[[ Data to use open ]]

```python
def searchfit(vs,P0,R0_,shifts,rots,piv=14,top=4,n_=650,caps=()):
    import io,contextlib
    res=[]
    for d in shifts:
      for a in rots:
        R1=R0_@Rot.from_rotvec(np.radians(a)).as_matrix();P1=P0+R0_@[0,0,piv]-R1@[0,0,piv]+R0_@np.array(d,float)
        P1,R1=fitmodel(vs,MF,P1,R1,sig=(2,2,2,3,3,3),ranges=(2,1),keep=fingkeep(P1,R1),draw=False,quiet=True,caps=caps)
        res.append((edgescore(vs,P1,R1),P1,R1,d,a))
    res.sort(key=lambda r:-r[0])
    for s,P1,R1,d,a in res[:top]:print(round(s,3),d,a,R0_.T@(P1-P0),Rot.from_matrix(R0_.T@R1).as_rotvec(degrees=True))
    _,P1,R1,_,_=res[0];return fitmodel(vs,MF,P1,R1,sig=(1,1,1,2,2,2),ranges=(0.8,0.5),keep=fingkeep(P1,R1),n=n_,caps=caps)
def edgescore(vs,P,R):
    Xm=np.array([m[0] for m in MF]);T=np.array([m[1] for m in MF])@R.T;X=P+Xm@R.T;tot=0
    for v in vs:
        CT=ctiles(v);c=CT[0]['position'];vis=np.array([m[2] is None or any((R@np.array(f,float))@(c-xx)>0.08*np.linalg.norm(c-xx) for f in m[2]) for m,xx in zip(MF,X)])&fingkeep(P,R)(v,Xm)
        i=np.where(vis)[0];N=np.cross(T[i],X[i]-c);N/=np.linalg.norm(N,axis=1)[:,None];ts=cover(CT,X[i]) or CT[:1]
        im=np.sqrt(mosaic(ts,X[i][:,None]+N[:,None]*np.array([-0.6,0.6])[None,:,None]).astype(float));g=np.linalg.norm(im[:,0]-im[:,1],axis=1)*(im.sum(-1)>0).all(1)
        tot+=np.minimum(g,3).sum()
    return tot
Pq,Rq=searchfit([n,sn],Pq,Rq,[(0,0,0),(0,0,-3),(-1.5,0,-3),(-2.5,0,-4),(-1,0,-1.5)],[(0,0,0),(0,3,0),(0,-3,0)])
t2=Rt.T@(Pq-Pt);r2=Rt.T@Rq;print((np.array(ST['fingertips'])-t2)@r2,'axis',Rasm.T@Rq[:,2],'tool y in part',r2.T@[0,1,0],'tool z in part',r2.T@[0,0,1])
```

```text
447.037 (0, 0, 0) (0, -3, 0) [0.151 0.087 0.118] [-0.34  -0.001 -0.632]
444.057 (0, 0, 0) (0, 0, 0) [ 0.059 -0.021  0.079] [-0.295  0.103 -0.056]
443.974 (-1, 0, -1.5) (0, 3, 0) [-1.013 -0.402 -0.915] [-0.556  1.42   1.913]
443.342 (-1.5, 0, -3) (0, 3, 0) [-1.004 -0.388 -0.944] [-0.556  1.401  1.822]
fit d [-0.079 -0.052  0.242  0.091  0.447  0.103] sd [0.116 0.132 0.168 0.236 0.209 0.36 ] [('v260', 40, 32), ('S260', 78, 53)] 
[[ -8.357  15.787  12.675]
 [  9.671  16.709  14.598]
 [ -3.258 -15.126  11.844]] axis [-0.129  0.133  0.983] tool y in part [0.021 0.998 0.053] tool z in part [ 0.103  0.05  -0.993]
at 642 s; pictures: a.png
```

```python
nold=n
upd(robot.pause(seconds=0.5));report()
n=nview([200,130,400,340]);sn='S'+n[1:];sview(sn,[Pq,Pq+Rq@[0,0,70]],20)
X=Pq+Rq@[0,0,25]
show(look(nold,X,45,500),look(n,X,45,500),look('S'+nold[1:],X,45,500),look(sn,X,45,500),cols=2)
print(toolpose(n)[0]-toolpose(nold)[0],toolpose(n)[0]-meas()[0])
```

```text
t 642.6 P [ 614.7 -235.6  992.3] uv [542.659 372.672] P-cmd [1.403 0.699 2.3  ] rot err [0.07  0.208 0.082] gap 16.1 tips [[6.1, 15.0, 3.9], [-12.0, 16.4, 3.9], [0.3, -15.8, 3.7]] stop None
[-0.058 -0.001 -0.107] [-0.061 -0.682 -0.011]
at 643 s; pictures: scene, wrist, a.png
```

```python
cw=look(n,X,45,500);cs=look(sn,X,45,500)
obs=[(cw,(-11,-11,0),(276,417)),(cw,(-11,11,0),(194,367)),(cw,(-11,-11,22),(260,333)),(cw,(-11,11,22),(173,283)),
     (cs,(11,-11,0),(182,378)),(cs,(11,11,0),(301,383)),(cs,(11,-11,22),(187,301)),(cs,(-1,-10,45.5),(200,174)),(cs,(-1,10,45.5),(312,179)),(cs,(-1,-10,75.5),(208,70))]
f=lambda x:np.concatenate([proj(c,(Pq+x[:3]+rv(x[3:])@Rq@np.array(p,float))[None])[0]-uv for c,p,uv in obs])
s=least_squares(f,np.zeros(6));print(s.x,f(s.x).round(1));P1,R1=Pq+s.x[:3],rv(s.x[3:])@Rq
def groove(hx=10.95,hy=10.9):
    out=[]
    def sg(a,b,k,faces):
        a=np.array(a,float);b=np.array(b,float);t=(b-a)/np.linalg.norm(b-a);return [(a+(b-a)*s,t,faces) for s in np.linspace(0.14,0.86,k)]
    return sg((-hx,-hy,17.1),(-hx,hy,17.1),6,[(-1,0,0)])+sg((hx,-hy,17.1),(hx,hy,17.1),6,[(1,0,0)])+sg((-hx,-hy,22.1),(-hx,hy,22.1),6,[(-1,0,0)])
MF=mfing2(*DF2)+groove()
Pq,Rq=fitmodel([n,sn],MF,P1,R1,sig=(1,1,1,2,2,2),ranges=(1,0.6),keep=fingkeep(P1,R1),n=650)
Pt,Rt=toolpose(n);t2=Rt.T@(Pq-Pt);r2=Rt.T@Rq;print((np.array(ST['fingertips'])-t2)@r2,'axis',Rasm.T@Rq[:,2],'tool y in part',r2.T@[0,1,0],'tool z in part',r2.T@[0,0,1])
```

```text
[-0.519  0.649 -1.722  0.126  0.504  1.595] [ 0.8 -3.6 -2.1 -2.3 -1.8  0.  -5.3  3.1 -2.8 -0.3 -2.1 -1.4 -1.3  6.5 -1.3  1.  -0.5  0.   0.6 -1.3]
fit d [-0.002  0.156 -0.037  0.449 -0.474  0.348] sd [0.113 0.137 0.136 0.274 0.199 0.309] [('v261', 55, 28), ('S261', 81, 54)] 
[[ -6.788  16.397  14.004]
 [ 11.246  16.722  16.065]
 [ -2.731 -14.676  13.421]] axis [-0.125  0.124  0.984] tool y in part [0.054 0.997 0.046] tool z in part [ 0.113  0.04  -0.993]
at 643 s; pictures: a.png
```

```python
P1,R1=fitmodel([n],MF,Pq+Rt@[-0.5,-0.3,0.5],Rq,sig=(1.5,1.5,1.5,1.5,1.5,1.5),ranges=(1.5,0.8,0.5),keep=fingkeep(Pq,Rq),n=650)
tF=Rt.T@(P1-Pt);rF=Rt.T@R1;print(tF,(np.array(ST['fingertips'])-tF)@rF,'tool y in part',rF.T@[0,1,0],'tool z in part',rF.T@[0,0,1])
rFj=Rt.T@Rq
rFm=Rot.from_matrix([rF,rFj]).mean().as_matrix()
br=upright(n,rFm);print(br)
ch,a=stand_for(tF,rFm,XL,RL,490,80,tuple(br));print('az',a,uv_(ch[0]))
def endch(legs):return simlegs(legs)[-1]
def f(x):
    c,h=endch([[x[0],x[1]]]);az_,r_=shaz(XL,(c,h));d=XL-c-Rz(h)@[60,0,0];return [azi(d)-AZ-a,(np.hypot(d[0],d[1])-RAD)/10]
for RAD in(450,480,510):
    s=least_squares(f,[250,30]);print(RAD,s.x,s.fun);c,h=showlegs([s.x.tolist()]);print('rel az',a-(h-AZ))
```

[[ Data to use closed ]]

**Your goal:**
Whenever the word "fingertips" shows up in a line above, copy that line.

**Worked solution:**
t2=Rt.T@(Pq-Pt);r2=Rt.T@Rq;print((np.array(ST['fingertips'])-t2)@r2,'axis',Rasm.T@Rq[:,2],'tool y in part',r2.T@[0,1,0],'tool z in part',r2.T@[0,0,1])
Pt,Rt=toolpose(n);t2=Rt.T@(Pq-Pt);r2=Rt.T@Rq;print((np.array(ST['fingertips'])-t2)@r2,'axis',Rasm.T@Rq[:,2],'tool y in part',r2.T@[0,1,0],'tool z in part',r2.T@[0,0,1])
tF=Rt.T@(P1-Pt);rF=Rt.T@R1;print(tF,(np.array(ST['fingertips'])-tF)@rF,'tool y in part',rF.T@[0,1,0],'tool z in part',rF.T@[0,0,1])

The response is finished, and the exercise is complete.